Modeling

Introduction

We are providing help on ideas on how to use climate models to explore specific science questions that require more intensive analysis within the climate systems. These processes could be in the atmosphere, oceans, land or ice systems and also include biogeochemistry. Our goal is to work with interdisciplinary groups to provide “appropriate” models that will address your research needs. These models can range from traditional climate system models (e.g., atmosphere-only or coupled atmosphere-ocean-land models) to the most complicated Earth system models (e.g., fully coupled atmosphere, ocean, land, ice, vegetation, and biogeochemical systems models). We also use models with different levels of model complexity (e.g., a single column atmosphere-landSurface model or a zonal mean Earth System model) or with multiple configurations using different model components. To help you further, …

Current Models

  • Community Earth System Models (NCAR)
  • Single Column CESM
  • MIT MESM
  • and others

Descripton of Earth System Model research

Modeling the Earth System has multiple research areas that are now linked in the current era.
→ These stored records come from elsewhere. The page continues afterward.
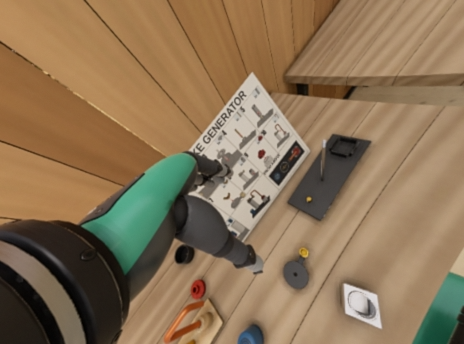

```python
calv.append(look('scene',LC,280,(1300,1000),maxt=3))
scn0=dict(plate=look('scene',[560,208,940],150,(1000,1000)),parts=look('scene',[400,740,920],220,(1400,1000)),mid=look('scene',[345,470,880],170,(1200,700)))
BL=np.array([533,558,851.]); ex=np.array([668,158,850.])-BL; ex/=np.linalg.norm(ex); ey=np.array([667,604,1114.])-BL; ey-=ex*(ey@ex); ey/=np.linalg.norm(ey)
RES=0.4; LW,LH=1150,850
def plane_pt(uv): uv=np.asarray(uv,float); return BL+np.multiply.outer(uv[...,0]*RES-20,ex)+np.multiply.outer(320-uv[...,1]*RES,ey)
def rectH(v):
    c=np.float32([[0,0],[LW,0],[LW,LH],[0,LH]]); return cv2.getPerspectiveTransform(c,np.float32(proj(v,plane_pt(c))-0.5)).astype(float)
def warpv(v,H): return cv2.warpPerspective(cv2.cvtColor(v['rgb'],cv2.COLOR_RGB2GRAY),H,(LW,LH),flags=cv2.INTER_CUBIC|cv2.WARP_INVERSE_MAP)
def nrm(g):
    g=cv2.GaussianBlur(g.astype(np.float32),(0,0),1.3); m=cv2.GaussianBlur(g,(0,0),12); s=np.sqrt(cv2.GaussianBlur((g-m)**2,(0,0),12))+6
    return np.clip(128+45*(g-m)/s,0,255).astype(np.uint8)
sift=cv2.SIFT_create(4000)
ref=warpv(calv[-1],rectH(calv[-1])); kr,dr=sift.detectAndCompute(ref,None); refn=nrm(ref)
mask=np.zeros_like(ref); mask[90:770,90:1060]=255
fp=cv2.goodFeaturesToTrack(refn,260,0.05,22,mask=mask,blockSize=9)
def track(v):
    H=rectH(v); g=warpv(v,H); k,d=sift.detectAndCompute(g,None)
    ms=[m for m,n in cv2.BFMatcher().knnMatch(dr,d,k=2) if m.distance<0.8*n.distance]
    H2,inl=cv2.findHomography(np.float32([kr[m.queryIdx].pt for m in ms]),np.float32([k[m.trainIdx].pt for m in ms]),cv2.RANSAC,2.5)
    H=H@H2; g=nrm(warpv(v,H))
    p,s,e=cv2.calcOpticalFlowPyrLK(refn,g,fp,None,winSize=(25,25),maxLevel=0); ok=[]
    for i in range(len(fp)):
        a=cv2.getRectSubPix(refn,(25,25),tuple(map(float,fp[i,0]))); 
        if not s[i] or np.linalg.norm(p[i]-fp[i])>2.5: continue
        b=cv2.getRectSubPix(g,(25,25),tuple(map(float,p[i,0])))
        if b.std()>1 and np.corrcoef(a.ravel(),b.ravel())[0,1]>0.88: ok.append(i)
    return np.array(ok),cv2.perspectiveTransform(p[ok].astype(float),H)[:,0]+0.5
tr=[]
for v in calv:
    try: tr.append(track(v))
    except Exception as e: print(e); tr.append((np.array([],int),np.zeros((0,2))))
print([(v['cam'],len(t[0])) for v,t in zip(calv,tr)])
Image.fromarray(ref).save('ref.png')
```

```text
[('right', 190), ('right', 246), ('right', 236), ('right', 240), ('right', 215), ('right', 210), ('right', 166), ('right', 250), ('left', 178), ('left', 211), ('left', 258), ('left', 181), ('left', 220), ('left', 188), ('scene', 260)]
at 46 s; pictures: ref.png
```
Numerical Earth System Models

In the first research area, we have the Earth System Models (ESMs). ESMs are numerical models that solve the set of coupled climate system equations that govern the dynamics of the atmosphere, ocean, land, ice, vegetation, and biogeochemical systems. At their core, these models are solving a discretized set of coupled partial differential equations and require the largest high performance computer (HPC) platforms to simulate the Earth system behavior over periods from seasons to decades to millenia. These Earth System Models provide outputs that represent possible states of the Earth which can be used to for many purposes. A few of these are: estimating the state of Earth’s climate responding to the industrial era anthropogenic forcings, estimating paleoclimates during prehistoric eras (e.g., past glacial periods, paleocene-eocene thermal optimum, snow-ball Earth conditions, and others), and investigating climate system processes to understand interactions across the different components. These numerical models are currently saved on remote data servers with include typically 100+ Petabytes of datafiles.
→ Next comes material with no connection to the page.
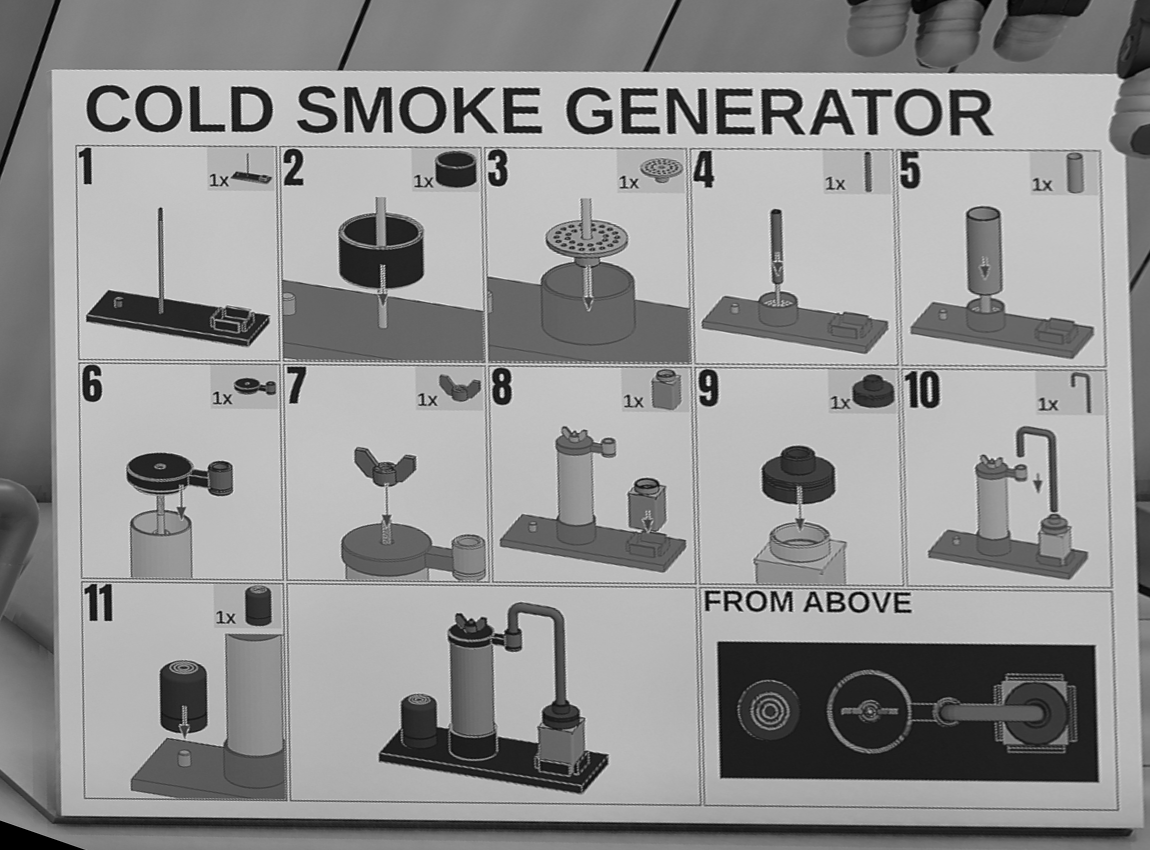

Statistical Earth System Models

In the second research area, we have statistical models. In climate research, at least two classes of statistical models should be considered. One model class is used to perform state estimation; a second class is used for estimating predictions. The state estimation models are typically used to understand past data (e.g., model outputs or observational data) and to generate a statistics that represent possible states of the world for a given situation. As an example, we often define a climatological mean for a region and examine the distribution of deviations from that mean state. Together, the mean state and the deviations describe the observed data for a specific region. We can simplify it further by estimating the standard deviation statistic. If we consider future climate changes, we can also use this approach and predict the change in the mean or a change in the distribution of the deviations. Similarly, we could characterize the distributions of of extreme values to estimate how they have changed or will change in the future.

The second class of statistical models is statistical prediction models. For these models, we develop a statistical model that uses past data to predict a specific future event. Based on past data, the simplest statistical model would only use past observations to make predictions. In more sophisticated approaches, a statistical model will be trained using multiple data sets including historical observations as well as past numerical model outputs. As an example of this, we could use simulations of historical climate change from multiple models, compare them with past observations, and then base a prediction on those statistics. Another approach would be to compare model predictions against past climate and use data assimilation methods to calibrate predictive numerical model.